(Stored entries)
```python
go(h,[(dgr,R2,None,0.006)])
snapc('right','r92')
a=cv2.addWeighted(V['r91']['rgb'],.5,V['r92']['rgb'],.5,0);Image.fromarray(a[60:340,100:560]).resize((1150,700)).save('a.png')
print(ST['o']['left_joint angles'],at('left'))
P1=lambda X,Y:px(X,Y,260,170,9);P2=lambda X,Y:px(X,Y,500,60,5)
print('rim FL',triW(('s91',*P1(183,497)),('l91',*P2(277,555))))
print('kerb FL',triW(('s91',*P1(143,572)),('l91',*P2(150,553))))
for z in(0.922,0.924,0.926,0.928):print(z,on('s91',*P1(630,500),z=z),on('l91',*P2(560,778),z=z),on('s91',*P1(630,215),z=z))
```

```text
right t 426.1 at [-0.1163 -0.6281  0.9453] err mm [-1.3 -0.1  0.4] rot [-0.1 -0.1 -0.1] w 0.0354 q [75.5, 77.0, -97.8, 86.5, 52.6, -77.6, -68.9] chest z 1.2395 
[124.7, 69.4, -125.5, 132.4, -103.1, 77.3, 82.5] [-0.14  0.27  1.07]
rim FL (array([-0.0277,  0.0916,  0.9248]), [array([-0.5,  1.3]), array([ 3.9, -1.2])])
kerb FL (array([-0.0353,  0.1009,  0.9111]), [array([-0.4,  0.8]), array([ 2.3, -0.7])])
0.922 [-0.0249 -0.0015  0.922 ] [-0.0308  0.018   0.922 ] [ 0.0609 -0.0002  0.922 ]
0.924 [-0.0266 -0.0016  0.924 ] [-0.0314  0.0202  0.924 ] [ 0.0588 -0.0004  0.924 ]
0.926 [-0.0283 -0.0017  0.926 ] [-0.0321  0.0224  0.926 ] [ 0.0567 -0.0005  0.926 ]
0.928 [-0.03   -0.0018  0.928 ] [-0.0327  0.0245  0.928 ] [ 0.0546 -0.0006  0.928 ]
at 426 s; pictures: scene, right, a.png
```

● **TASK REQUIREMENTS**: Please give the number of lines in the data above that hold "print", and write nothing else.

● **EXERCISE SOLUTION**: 4